Ethics and Information Technology
- Discipline: Computer science, moral philosophy
- Language: English
- Edited by: Jeroen van den Hoven

Publication details
- History: 1999–present
- Publisher: Springer Science+Business Media
- Frequency: Quarterly
- Impact factor: 1.500 (2016)

Standard abbreviations
- ISO 4: Ethics Inf. Technol.

Indexing
- CODEN: EITHFJ
- ISSN: 1388-1957 (print) 1572-8439 (web)
- LCCN: sn99048894
- OCLC no.: 42731801

Links
- Journal homepage; Online archive;

= Ethics and Information Technology =

Ethics and Information Technology is a quarterly peer-reviewed scientific journal covering the intersection between moral philosophy and the field of information and communications technology.

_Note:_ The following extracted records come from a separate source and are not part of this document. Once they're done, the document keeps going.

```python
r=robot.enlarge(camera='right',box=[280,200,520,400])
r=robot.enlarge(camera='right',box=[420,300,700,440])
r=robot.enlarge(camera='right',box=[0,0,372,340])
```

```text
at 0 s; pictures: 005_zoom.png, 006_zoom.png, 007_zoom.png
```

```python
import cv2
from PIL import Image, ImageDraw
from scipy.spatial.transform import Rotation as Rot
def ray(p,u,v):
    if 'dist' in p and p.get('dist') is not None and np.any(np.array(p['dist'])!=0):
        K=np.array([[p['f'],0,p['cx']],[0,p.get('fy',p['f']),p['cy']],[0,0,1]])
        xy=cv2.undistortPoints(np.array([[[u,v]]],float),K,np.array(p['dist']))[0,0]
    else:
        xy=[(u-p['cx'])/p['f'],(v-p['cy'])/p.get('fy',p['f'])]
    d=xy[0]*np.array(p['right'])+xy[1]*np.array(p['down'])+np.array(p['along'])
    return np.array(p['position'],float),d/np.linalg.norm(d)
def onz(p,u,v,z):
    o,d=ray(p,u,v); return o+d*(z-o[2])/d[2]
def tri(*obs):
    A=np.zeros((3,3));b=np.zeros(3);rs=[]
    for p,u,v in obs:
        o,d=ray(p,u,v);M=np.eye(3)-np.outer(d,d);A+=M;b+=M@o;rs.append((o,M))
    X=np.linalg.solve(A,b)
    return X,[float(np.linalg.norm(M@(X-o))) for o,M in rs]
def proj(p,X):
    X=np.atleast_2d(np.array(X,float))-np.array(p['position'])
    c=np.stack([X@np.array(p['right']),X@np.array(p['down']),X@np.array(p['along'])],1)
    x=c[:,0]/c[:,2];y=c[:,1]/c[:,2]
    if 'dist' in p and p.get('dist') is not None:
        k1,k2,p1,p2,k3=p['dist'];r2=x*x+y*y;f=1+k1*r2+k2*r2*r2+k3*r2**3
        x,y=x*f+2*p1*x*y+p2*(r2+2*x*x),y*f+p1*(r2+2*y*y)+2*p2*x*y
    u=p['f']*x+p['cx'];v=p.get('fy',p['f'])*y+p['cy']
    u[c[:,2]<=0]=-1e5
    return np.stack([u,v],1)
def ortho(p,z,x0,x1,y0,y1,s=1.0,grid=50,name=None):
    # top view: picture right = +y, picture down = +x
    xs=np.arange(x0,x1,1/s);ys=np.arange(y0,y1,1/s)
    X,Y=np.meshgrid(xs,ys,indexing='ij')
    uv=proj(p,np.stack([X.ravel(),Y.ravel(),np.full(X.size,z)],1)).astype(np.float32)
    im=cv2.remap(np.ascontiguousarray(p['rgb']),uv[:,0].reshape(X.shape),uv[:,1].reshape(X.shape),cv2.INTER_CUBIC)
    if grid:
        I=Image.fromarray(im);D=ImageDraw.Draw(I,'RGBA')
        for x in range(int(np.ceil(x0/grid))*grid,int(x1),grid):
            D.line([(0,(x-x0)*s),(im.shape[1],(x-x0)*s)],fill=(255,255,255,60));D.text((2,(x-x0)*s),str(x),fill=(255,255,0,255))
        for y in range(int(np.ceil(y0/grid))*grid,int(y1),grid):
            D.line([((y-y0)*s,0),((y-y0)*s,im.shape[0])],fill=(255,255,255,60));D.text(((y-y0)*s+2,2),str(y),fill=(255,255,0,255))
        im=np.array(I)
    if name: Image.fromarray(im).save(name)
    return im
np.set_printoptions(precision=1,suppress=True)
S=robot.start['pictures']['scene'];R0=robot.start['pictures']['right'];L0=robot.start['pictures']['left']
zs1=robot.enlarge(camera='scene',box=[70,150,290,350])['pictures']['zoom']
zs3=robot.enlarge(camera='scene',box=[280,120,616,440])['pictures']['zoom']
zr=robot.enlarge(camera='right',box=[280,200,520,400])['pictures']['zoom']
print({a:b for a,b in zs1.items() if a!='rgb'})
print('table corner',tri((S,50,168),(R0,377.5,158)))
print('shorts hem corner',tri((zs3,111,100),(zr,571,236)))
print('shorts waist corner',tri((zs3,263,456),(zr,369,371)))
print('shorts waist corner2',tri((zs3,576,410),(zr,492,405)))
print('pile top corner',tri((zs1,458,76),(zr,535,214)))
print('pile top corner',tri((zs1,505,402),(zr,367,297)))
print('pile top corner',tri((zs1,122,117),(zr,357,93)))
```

It was established in 1999 by Jeroen van den Hoven (Delft University of Technology), who has been its editor-in-chief ever since. It is published by Springer Science+Business Media.

According to the Journal Citation Reports, the journal has a 2022 impact factor of 3.6. It is thus ranked #8 out of 57 journals within the category of Ethics. However, according to another metric, the TQCC (top quartile citation count), Ethics and Information Technology is ranked #1 in that category as of early 2024.